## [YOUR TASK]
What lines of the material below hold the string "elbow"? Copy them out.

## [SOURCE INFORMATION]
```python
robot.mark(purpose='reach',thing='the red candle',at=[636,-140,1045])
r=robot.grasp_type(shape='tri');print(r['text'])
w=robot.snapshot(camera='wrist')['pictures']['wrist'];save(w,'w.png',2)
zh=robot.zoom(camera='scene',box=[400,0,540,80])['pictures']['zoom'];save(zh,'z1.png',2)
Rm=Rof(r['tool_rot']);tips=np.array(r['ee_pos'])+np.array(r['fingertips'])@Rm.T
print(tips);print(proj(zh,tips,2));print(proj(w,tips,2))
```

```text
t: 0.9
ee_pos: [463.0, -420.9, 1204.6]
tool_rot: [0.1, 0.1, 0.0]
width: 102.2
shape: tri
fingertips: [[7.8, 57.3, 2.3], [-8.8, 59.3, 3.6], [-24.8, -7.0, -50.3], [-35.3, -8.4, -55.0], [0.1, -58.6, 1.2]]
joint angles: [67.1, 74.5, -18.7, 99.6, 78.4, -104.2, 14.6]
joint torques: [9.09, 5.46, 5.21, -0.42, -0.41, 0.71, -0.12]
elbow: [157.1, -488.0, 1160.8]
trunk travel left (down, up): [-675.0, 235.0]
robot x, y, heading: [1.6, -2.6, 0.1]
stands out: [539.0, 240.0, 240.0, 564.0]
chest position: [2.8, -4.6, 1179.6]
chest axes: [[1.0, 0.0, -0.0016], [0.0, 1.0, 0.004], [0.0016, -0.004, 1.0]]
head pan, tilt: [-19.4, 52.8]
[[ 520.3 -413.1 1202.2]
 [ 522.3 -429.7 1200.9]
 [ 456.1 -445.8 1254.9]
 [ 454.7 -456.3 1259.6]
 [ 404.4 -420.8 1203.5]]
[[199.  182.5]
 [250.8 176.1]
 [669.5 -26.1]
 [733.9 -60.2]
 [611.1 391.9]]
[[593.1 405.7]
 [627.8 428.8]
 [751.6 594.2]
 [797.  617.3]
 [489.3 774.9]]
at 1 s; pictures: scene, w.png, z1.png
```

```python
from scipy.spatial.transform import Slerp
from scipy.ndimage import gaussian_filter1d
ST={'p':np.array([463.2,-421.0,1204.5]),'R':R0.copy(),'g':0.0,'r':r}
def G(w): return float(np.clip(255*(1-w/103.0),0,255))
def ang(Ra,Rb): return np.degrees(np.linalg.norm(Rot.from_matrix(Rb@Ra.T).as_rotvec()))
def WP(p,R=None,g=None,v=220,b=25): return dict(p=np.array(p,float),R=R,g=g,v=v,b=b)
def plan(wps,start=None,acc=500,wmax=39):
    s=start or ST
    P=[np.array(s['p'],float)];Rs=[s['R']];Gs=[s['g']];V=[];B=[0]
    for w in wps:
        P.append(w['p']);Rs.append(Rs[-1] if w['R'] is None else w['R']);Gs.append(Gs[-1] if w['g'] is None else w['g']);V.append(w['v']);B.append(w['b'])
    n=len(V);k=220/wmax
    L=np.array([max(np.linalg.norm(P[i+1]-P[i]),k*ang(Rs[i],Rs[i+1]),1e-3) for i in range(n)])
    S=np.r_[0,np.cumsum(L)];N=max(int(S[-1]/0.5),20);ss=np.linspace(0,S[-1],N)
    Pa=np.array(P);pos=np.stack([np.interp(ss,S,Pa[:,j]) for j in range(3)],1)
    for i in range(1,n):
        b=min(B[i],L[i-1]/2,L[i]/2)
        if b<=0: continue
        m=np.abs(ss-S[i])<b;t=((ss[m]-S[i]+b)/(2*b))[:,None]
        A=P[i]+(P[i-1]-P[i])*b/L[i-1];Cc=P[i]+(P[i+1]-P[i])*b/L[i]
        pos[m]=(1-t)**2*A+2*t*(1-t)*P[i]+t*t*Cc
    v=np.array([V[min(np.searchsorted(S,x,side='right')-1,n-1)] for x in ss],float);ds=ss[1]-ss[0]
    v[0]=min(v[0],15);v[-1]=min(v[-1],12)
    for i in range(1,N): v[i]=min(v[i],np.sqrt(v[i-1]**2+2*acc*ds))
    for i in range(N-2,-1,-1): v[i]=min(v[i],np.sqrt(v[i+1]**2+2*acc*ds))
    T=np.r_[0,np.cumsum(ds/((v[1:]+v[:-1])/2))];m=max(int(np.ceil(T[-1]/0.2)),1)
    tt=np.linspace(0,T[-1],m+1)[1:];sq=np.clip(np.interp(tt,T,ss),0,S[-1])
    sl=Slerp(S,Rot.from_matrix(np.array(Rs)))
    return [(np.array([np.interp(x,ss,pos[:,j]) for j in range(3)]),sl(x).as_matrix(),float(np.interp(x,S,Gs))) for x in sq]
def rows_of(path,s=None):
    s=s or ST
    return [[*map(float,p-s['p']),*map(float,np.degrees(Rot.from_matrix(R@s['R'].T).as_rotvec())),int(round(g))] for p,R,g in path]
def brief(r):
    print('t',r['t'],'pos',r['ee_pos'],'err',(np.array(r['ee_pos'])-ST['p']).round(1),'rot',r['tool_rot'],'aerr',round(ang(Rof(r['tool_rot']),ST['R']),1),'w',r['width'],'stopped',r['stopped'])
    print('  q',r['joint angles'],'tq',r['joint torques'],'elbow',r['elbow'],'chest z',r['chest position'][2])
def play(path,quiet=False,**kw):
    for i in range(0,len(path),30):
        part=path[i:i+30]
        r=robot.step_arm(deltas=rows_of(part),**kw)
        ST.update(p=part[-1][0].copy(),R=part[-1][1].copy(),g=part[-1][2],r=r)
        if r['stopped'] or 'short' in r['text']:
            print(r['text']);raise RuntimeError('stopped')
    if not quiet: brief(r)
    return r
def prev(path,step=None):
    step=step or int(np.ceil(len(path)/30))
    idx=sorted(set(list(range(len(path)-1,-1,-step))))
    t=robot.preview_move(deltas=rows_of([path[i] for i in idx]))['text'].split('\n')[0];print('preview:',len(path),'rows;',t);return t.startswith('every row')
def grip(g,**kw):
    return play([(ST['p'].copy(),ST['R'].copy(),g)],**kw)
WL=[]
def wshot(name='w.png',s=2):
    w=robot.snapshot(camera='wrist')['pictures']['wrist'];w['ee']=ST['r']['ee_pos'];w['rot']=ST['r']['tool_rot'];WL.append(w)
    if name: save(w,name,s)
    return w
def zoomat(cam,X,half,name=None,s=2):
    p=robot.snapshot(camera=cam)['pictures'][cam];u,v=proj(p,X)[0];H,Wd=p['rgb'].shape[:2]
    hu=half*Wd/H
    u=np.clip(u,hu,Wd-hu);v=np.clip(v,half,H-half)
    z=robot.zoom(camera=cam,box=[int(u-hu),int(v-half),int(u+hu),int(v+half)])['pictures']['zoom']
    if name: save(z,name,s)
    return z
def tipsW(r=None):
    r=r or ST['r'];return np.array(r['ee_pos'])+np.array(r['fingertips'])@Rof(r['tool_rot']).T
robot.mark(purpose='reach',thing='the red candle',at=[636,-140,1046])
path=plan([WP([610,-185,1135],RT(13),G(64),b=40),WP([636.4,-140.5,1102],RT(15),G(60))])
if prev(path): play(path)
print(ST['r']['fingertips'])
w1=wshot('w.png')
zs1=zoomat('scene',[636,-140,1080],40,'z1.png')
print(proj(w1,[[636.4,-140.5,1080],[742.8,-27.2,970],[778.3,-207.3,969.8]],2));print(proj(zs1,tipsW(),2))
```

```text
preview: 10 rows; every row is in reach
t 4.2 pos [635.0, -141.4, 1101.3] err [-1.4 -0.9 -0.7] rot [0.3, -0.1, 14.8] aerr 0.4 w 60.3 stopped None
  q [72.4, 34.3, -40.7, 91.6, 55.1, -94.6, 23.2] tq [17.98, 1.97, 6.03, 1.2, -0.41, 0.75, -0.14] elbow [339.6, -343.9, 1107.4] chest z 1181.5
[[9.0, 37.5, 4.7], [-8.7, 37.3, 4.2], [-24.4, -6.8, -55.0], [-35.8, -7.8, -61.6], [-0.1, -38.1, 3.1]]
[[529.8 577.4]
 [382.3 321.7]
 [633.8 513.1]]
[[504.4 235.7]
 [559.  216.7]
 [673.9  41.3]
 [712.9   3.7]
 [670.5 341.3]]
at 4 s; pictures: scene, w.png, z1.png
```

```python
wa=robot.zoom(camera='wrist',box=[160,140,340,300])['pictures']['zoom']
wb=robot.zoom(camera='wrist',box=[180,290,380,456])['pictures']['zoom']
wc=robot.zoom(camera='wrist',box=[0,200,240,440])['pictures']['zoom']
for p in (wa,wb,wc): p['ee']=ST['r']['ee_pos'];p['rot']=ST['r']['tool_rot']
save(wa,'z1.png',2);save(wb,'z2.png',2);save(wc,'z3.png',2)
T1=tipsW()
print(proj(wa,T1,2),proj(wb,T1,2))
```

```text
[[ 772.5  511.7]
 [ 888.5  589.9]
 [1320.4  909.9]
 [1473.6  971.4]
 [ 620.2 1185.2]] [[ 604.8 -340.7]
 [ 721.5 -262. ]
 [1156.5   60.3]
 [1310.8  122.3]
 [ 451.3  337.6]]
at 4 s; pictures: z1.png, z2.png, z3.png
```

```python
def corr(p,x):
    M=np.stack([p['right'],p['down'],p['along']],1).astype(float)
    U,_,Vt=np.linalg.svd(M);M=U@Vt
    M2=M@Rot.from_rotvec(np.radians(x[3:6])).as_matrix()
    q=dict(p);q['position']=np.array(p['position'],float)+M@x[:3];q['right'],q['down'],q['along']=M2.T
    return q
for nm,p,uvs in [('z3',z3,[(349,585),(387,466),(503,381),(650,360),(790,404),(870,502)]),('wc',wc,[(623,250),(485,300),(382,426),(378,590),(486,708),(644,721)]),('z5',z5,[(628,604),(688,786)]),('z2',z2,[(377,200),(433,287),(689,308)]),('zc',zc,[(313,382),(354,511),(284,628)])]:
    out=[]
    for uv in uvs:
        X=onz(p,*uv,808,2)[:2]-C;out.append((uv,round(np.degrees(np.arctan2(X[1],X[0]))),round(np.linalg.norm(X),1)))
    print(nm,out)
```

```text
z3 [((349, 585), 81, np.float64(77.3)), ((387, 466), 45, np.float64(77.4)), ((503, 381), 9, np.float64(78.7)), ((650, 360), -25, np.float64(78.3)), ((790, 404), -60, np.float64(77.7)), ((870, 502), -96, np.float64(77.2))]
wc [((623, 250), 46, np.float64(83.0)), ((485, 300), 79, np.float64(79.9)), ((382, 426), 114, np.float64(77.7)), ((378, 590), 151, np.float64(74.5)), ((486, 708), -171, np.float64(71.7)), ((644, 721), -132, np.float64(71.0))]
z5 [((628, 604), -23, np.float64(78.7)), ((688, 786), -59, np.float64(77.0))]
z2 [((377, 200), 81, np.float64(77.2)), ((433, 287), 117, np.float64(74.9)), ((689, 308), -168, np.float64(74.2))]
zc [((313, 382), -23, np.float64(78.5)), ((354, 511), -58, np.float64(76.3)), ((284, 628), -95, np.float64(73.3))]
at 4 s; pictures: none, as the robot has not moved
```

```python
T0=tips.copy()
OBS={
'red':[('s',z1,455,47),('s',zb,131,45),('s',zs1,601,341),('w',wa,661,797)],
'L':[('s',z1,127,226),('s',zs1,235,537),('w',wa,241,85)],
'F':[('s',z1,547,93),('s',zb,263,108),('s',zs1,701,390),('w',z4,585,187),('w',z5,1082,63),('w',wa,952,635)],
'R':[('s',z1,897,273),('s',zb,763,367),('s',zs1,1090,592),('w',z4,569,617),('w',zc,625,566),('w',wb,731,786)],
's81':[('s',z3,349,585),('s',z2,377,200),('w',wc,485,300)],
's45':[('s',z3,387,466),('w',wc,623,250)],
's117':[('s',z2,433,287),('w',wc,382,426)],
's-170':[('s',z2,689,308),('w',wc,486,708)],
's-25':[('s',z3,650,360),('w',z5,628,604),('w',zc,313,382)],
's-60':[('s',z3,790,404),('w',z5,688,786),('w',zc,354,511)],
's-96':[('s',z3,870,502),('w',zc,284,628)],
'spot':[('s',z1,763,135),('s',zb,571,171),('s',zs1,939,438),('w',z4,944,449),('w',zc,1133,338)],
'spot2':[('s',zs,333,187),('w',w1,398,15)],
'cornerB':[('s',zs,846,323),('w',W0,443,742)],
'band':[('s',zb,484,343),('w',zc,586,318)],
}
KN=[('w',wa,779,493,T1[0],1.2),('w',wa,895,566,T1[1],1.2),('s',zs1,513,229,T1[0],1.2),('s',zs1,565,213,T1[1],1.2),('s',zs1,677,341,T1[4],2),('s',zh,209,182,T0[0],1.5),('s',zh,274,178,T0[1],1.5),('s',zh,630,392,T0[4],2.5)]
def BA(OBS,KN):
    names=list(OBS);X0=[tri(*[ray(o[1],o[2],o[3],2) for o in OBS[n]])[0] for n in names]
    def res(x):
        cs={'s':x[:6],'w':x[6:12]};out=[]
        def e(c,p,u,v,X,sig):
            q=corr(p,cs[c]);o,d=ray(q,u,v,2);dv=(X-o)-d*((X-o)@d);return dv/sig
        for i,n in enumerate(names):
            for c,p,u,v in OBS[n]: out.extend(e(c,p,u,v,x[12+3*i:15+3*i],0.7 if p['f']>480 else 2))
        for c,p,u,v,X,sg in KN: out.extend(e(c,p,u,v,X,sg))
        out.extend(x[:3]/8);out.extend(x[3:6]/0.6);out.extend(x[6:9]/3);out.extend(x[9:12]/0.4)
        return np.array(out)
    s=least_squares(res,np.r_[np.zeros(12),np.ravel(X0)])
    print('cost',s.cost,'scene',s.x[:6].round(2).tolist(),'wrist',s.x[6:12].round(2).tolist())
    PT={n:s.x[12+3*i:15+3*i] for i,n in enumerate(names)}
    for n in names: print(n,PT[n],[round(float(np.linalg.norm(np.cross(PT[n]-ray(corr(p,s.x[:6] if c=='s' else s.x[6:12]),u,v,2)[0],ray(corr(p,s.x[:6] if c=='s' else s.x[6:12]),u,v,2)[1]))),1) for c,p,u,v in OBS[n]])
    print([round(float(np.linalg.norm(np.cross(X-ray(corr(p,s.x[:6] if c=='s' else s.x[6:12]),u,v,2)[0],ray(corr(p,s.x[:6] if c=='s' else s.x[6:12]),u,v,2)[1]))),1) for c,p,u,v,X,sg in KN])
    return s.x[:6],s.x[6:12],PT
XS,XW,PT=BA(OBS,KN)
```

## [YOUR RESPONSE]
elbow: [157.1, -488.0, 1160.8]
    print('  q',r['joint angles'],'tq',r['joint torques'],'elbow',r['elbow'],'chest z',r['chest position'][2])
  q [72.4, 34.3, -40.7, 91.6, 55.1, -94.6, 23.2] tq [17.98, 1.97, 6.03, 1.2, -0.41, 0.75, -0.14] elbow [339.6, -343.9, 1107.4] chest z 1181.5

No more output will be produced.